Disc 2 has some more interesting wares to offer: two animations and a full game!
The first animation is completely bizarre, and features a photo of some guy (who I assume was an employee at Compile at the time) spinning around in front of some squiggles to classical music. The second animation is a very short, simple tale of a girl giving her boyfriend some chocolate on Valentine's Day. It's also more of a comic than an animation, to be honest.
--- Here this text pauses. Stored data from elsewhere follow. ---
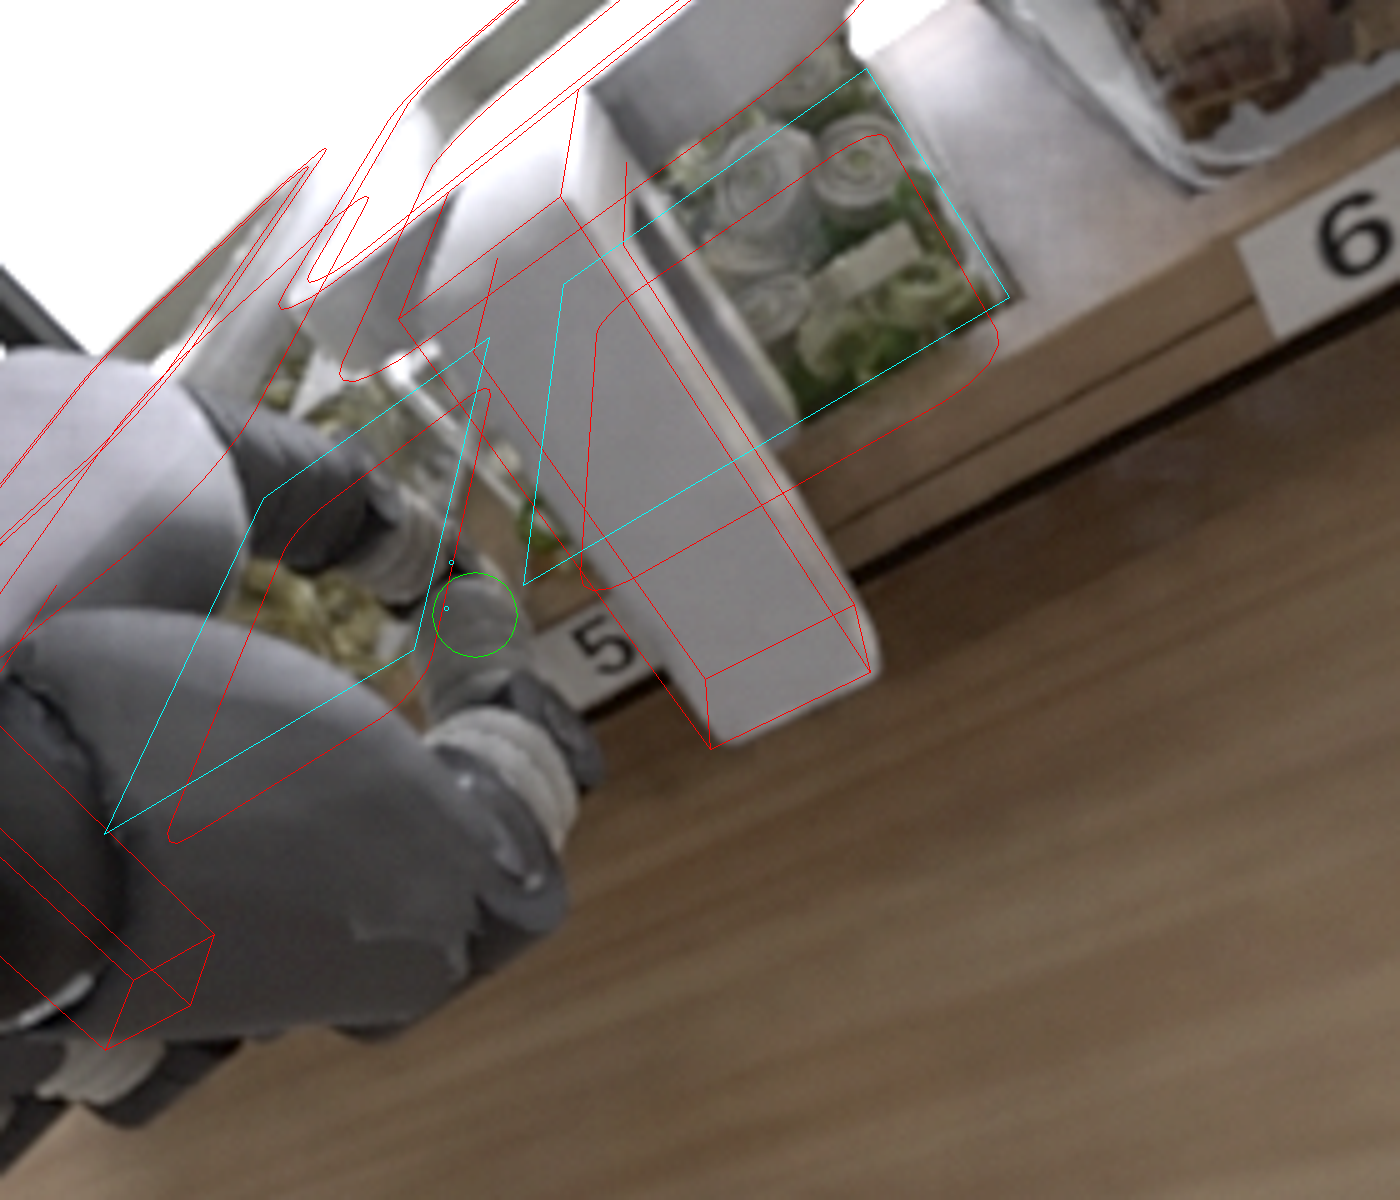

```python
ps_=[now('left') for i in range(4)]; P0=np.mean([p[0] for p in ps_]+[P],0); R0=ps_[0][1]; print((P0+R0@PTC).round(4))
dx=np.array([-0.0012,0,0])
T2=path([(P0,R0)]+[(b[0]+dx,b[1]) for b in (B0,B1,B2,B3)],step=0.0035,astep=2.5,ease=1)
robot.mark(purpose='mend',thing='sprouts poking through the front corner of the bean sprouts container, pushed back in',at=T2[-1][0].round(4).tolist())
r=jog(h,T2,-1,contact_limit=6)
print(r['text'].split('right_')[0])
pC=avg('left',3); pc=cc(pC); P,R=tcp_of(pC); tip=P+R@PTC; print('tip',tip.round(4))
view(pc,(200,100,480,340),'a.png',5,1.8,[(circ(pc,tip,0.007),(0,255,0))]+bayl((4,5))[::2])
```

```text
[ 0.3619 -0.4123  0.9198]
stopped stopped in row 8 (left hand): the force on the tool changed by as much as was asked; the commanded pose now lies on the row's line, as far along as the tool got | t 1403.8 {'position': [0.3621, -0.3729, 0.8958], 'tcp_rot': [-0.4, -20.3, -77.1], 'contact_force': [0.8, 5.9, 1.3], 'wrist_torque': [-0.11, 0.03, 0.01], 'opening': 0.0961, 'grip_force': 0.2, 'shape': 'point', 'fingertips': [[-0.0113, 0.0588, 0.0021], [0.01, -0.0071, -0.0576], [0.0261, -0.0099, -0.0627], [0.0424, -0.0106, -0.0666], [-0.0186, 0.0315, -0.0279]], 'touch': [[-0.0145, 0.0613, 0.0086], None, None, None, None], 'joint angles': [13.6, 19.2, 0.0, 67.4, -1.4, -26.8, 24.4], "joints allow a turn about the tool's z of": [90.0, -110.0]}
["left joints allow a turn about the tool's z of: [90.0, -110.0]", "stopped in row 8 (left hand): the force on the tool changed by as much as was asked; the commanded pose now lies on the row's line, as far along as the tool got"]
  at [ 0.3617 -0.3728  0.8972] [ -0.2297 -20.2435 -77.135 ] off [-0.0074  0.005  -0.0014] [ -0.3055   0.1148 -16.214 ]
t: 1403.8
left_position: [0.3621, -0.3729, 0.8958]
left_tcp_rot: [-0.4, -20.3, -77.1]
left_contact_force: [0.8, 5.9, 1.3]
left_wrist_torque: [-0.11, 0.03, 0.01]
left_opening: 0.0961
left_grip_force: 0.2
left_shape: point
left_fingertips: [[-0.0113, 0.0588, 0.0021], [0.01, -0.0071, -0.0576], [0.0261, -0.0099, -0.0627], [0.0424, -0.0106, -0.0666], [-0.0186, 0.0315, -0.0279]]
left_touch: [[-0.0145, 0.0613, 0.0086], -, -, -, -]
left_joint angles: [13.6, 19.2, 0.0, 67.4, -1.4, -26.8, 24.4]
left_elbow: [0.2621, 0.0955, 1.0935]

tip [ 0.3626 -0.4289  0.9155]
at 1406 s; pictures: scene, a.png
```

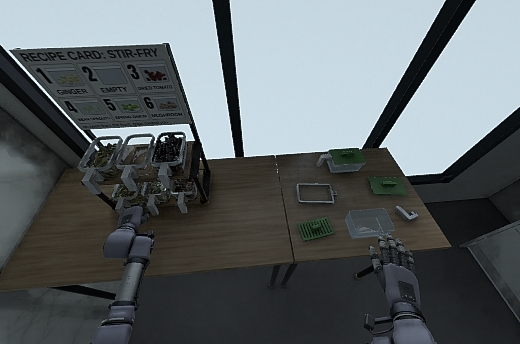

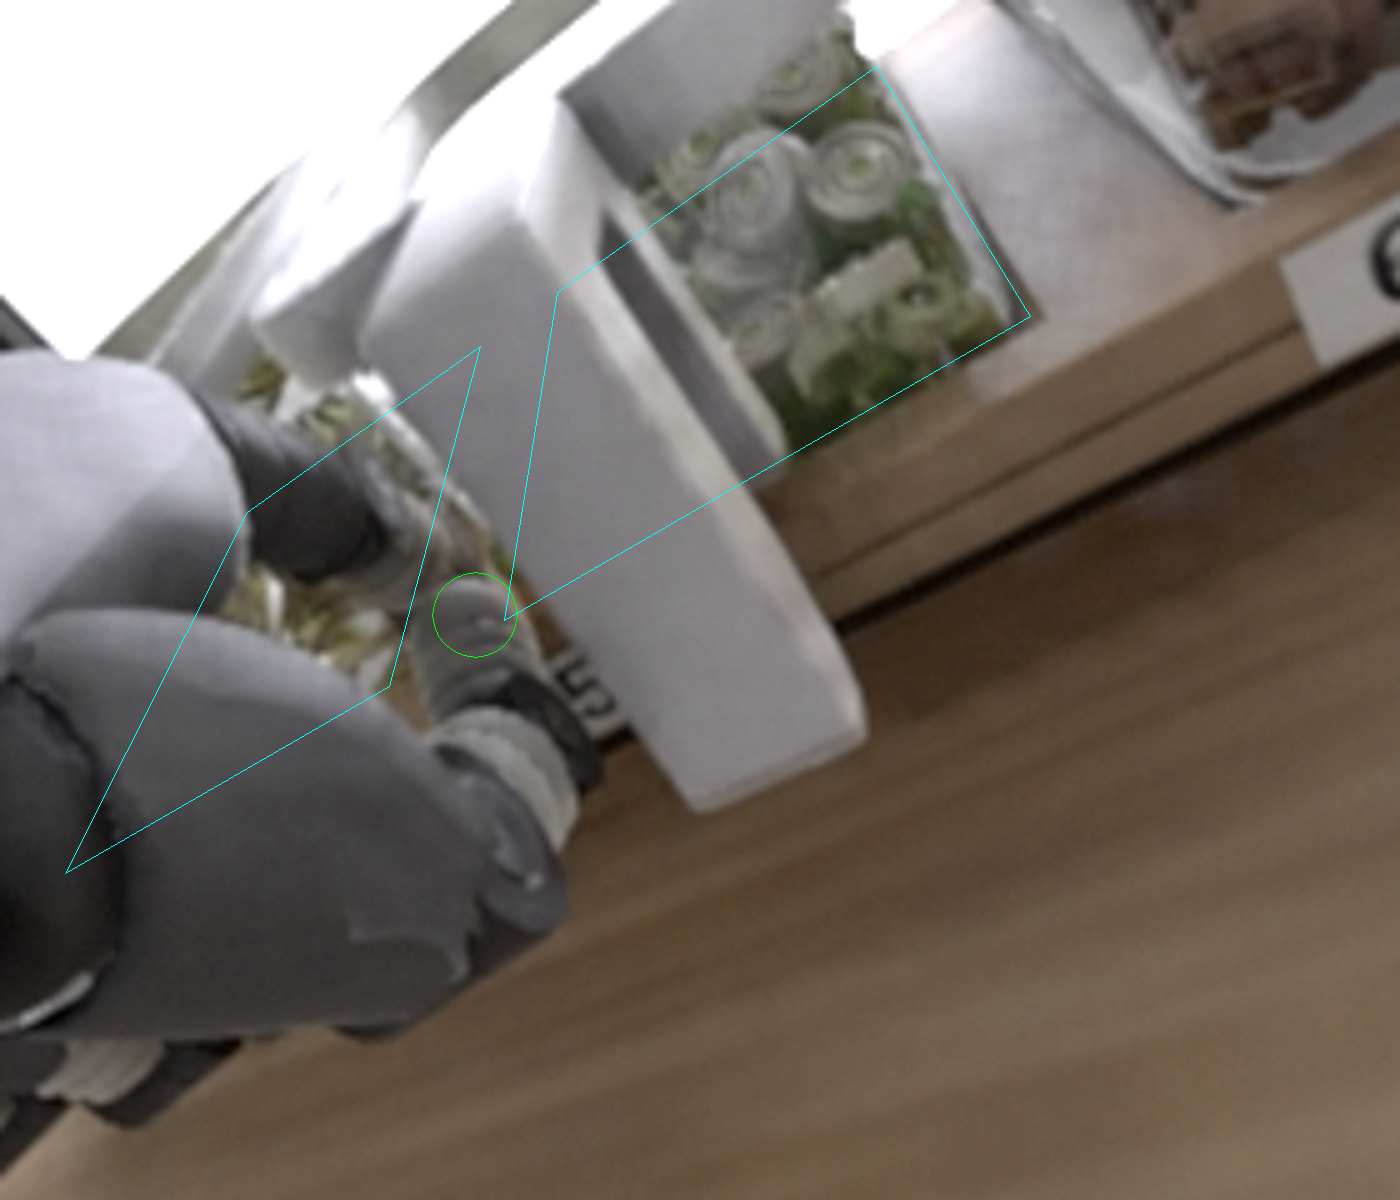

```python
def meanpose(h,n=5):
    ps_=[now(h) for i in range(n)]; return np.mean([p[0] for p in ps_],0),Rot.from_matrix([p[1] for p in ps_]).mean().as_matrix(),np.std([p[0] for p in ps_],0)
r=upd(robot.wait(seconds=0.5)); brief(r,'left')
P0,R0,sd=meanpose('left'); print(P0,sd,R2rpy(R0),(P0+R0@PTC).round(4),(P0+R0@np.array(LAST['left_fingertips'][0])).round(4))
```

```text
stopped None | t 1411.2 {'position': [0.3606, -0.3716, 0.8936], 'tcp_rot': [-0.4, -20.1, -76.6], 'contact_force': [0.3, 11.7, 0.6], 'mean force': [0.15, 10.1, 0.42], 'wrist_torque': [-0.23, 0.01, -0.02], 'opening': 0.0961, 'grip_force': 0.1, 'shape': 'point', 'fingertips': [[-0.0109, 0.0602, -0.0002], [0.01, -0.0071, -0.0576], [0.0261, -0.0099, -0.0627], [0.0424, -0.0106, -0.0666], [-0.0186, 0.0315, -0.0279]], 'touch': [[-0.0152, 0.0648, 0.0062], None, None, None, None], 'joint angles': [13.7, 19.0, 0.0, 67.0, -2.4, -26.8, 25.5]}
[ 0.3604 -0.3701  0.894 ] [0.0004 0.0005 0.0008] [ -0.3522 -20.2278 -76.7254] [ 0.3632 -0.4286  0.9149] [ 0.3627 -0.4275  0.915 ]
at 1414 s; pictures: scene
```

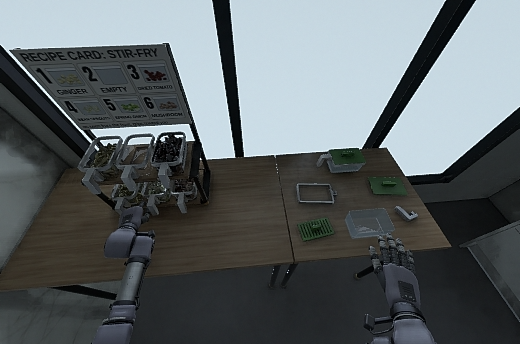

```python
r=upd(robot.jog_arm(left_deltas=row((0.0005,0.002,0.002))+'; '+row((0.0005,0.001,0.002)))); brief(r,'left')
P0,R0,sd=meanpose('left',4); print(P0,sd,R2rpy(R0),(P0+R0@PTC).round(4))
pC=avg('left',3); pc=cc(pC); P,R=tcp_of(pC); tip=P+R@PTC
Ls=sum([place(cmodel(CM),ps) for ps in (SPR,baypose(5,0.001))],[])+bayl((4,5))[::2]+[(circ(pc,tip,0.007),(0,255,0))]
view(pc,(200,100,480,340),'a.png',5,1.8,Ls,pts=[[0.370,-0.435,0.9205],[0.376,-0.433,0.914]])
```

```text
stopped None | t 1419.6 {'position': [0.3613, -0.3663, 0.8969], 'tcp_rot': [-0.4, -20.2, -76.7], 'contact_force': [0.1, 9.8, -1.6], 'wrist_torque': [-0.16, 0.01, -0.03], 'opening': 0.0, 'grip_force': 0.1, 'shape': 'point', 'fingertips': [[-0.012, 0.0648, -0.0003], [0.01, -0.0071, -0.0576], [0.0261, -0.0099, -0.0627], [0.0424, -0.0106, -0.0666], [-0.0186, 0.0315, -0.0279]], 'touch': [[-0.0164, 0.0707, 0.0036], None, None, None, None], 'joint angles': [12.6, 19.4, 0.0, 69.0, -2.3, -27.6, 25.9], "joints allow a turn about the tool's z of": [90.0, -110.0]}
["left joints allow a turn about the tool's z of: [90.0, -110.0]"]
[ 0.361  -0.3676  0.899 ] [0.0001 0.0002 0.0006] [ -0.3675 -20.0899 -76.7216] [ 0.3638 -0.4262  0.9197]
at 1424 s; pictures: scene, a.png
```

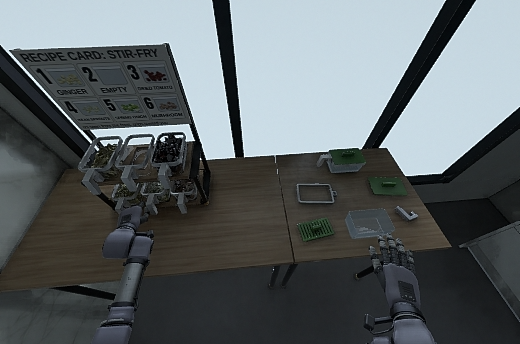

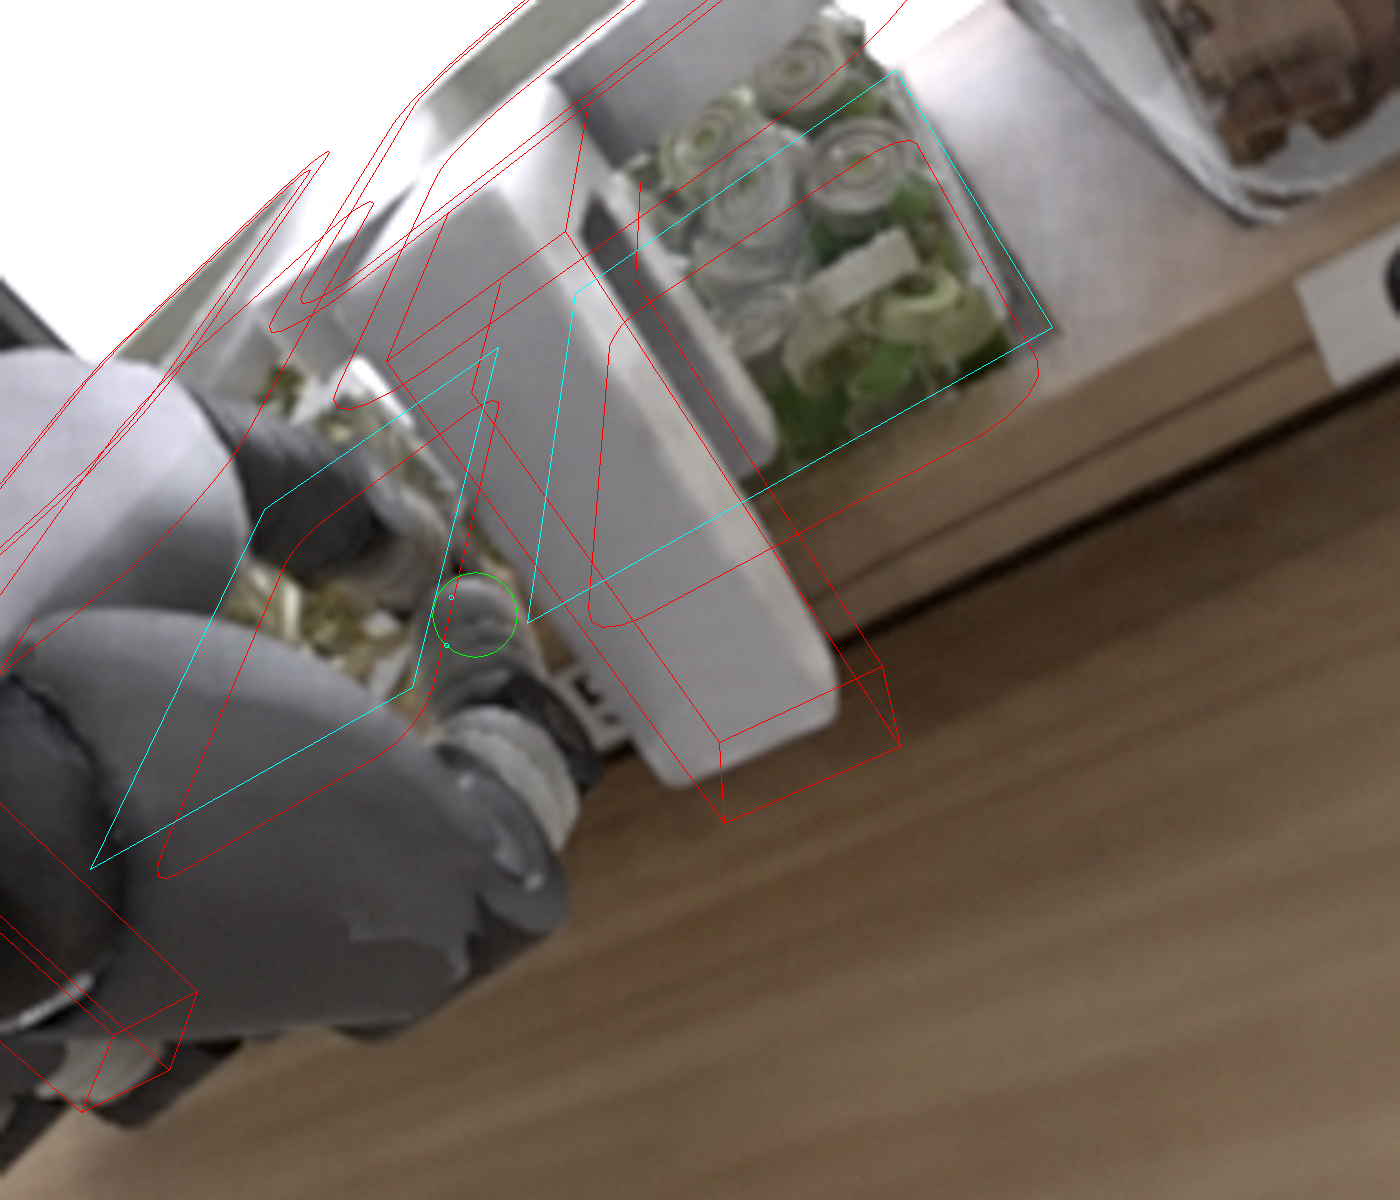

The full game is Godzilla-kun, a platform/puzzle game inwhich you play as Godzilla, who has to shove around a bunch of rocks and smash them with his fists, while a bunch of other monsters try to stop him. The monster sprites are all small, and kind of Tamagotchi-looking, and while some of them are very easily identifiable (Rodan, Anguiras, Hedorah), others look like crap generic monsters (Varan, Baragon). That could be down to bad sprites, or it could be that some monsters just happen to be more iconic and identifiable than others. The game itself is fairly amusing, though not great. The biggest problem being that it seems to give out an extra life every time you complete a stage, which can make the game seem easy to the point of boredom. Apparently, there's a Game Boy game entitled simple "Godzilla" that's very similar to this.